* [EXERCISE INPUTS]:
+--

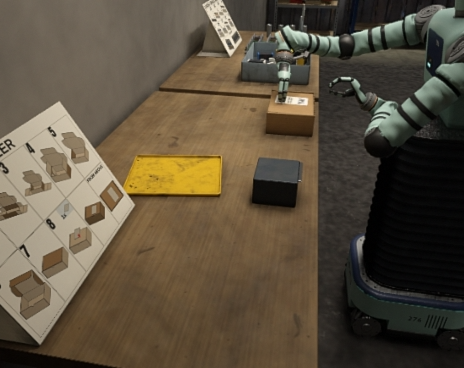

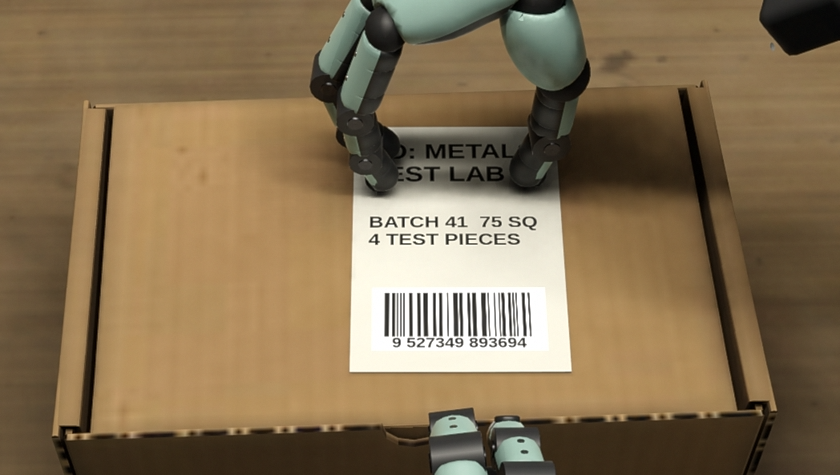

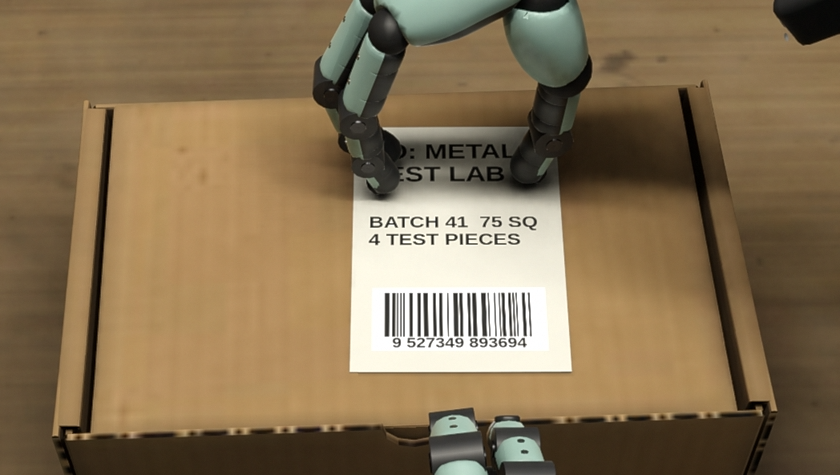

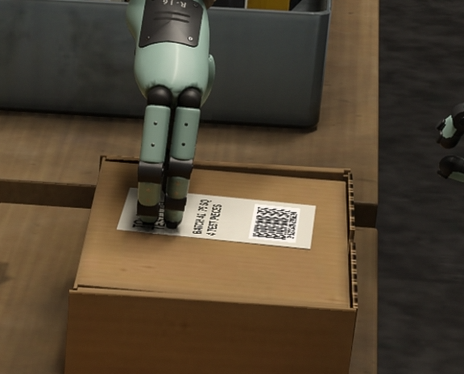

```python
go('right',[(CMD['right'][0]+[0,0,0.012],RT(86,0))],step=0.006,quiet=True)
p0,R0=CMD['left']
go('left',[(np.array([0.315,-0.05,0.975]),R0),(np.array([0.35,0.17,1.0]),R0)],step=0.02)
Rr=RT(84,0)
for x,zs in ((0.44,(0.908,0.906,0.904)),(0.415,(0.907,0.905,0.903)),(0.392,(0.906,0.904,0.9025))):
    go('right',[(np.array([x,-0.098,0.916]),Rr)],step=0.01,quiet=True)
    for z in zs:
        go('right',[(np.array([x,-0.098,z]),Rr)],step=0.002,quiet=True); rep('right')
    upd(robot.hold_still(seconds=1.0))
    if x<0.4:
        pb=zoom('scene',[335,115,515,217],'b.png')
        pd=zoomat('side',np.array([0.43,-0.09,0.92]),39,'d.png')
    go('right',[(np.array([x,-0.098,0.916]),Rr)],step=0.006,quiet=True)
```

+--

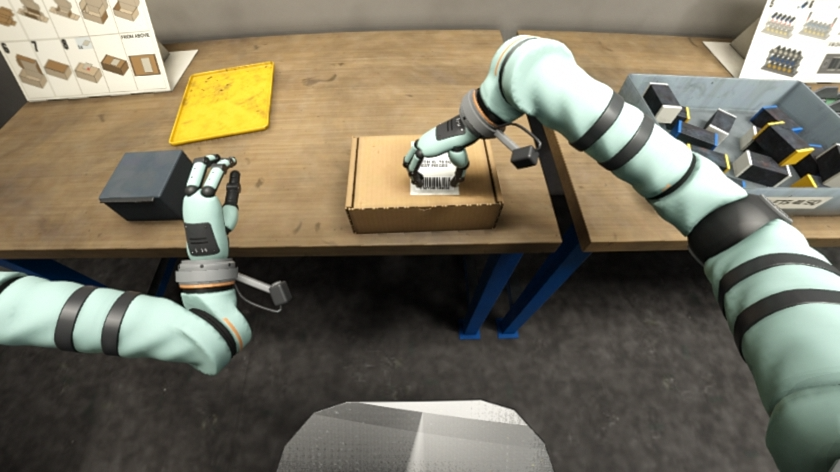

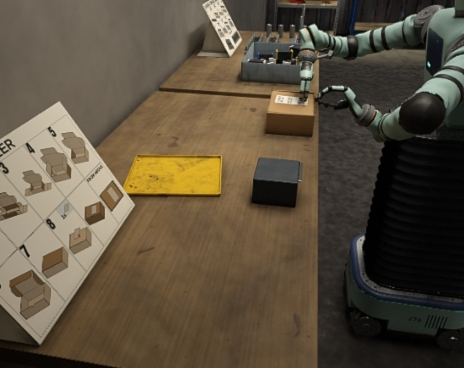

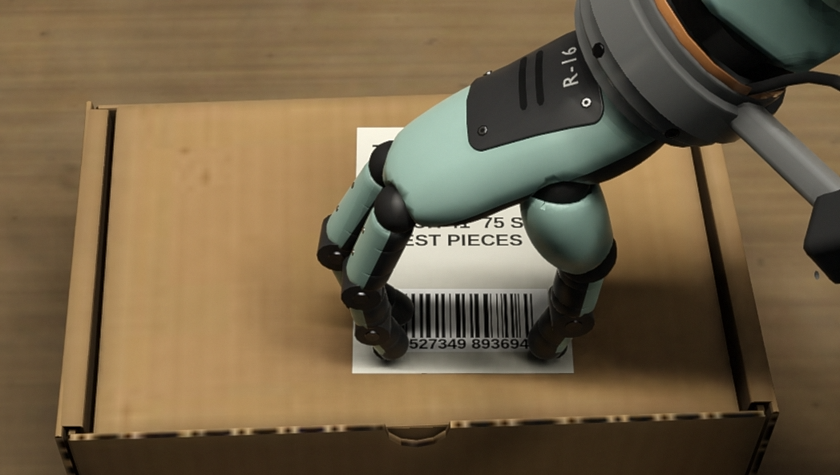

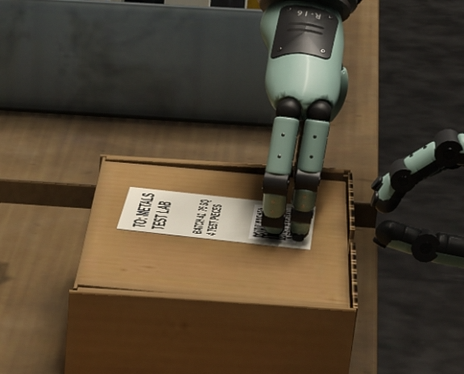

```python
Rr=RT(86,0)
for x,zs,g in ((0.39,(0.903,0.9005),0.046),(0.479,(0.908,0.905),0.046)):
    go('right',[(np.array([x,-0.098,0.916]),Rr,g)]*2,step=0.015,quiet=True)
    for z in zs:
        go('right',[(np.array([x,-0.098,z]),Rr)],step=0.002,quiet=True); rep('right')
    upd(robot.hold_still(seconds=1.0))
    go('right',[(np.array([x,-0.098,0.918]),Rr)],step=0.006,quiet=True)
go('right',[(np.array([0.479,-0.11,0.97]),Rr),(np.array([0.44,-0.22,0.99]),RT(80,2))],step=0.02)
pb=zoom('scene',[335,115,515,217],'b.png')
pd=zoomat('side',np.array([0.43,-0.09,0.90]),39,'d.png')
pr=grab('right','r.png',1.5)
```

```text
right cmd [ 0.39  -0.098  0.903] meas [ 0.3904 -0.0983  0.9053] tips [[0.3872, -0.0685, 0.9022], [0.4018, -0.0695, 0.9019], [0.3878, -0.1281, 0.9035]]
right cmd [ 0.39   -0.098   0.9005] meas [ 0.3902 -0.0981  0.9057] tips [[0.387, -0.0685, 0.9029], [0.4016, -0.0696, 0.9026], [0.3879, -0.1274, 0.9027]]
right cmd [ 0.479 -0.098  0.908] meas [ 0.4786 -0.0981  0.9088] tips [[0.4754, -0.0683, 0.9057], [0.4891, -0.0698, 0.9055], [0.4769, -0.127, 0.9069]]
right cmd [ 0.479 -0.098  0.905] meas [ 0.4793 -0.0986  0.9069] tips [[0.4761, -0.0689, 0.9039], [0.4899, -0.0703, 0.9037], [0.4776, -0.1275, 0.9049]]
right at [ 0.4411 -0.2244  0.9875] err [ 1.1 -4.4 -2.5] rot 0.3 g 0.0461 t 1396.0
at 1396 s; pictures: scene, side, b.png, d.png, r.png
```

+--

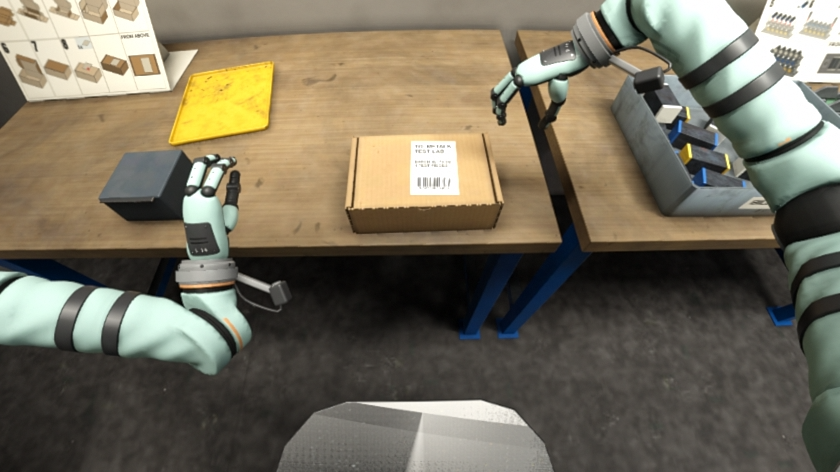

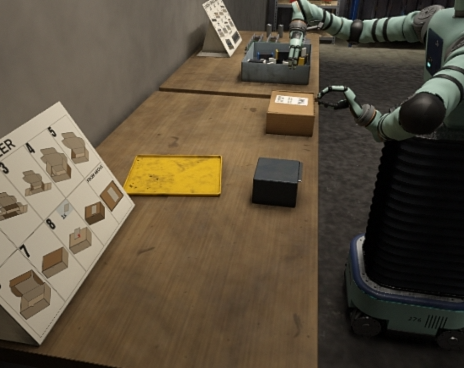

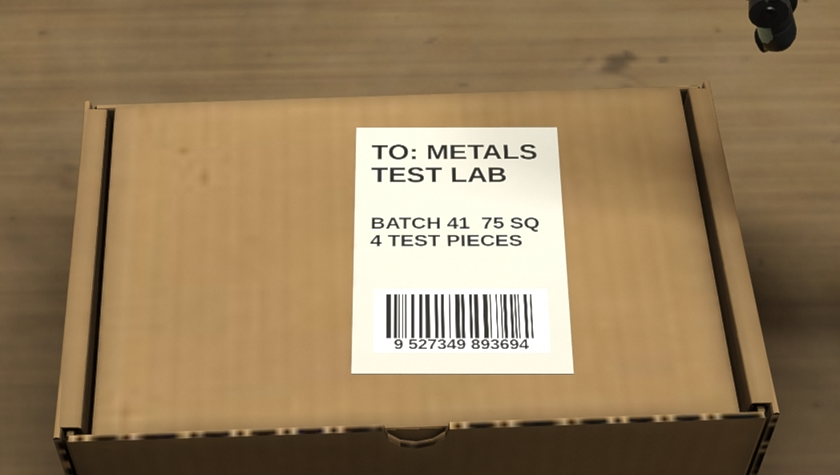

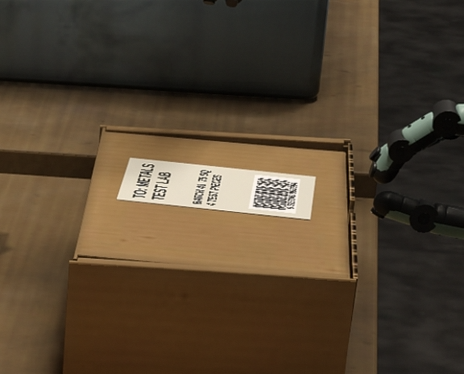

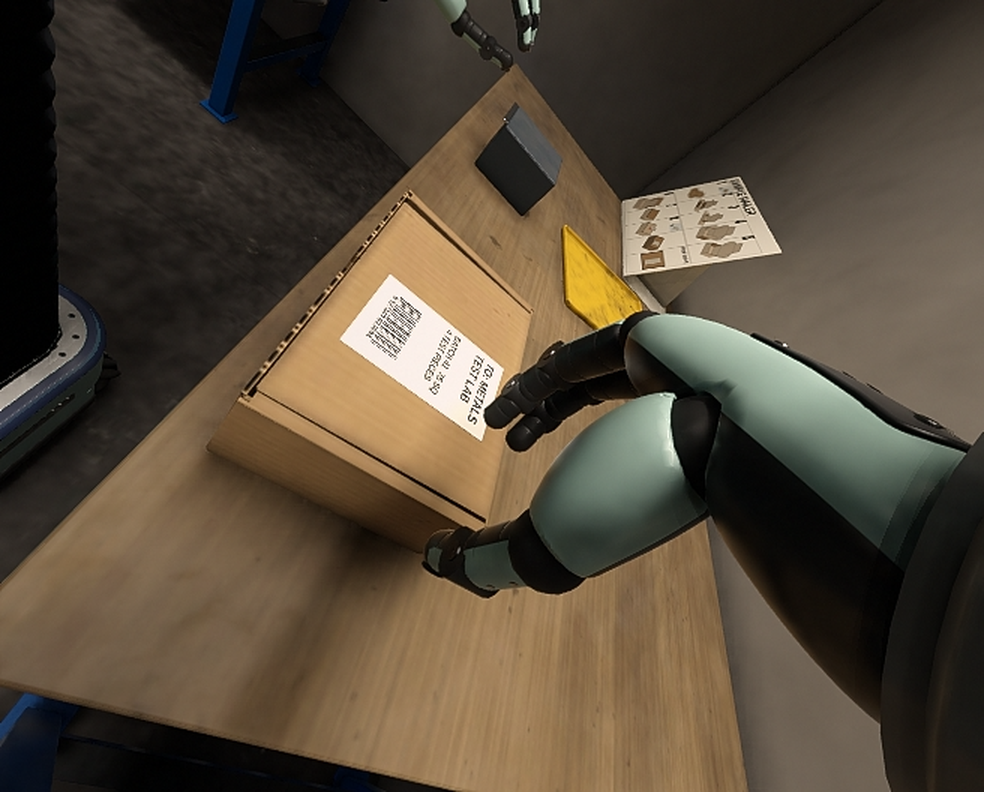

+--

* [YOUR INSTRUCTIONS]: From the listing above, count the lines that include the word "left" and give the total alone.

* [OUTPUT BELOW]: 2